1 New working collaboration
Project outcomes:

As a direct result from this project, Rogers and Gullickson are conducting a preliminary follow-up experiment in the summer of 2021 to determine whether interplanting plants with SWD repellent compounds reduces infestation. Knowledge gained from this SARE Graduate Student Grant was used to help inform two additional grant proposals: USDA CPPM Developing Ecological-Based Pest Management for Lygus lineolaris and Drosophila suzukii in Small fruit in the Upper Midwest. Submitted spring 2021 and NC SARE R&E Advancing Sustainable Management Techniques for Spotted-Wing Drosophila in Strawberries in Minnesota. Submitted spring 2021.
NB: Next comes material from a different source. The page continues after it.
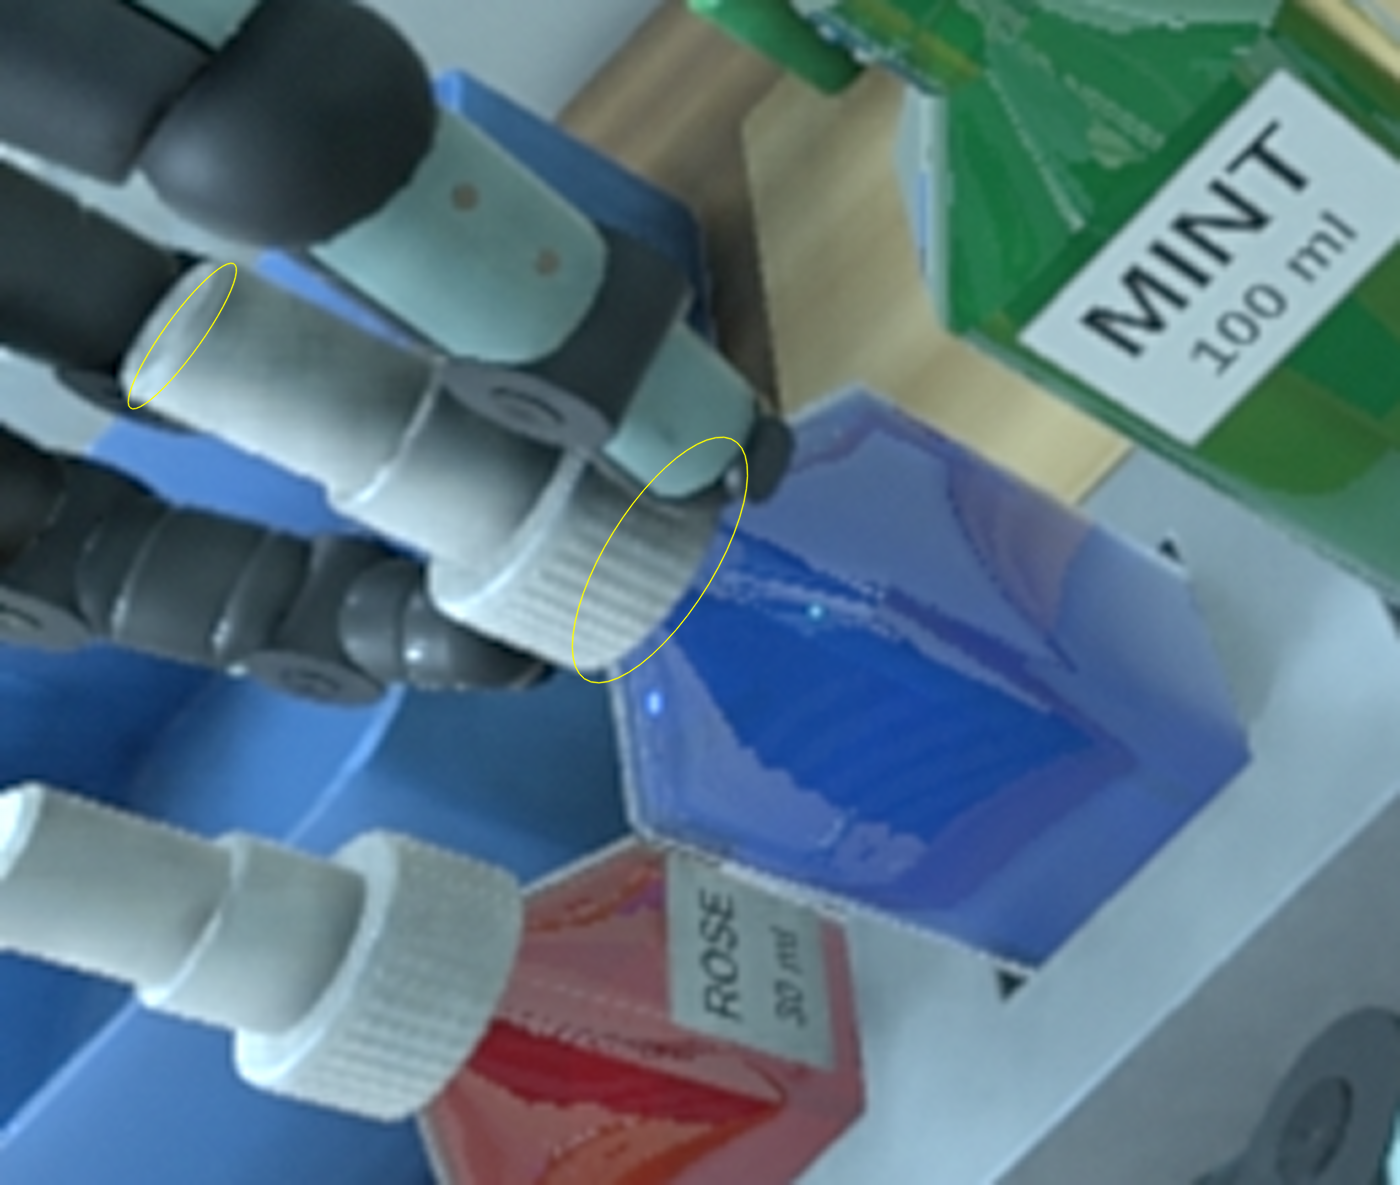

Although it is too early to know the extent that growers will utilize this research, the high amount of attendees at virtual conferences this year indicates that growers are interested in learning about IPM and sustainably managing SWD. We also hope that this study will lead to an increase in regional production of small fruit, the supply of local small fruit, and the profits for growers while reducing the amount of pesticide applied to the fruit.

Knowledge Gained:

The expected outcomes of this project were to share information on SWD identification and damage assessment, SWD monitoring, the biology and behavior of SWD, and methods for integrating botanical repellents pest management plans for SWD with farmers and researchers. Through our education and outreach activities, we engaged more than 173 participants, although some of these may have been repeat views. We were unfortunately unable to hire and train an undergraduate researcher or conduct on-farm demonstrations due to the COVID-19 pandemic, which limited our outreach efforts to some extent. From a research perspective, we learned about the efficacy of botanical repellents at preventing SWD damage which will be extremely useful in guiding future applied research on SWD behavior and IPM.

Any opinions, findings, conclusions, or recommendations expressed in this publication are those of the author(s) and do not necessarily reflect the view of the U.S. Department of Agriculture or SARE.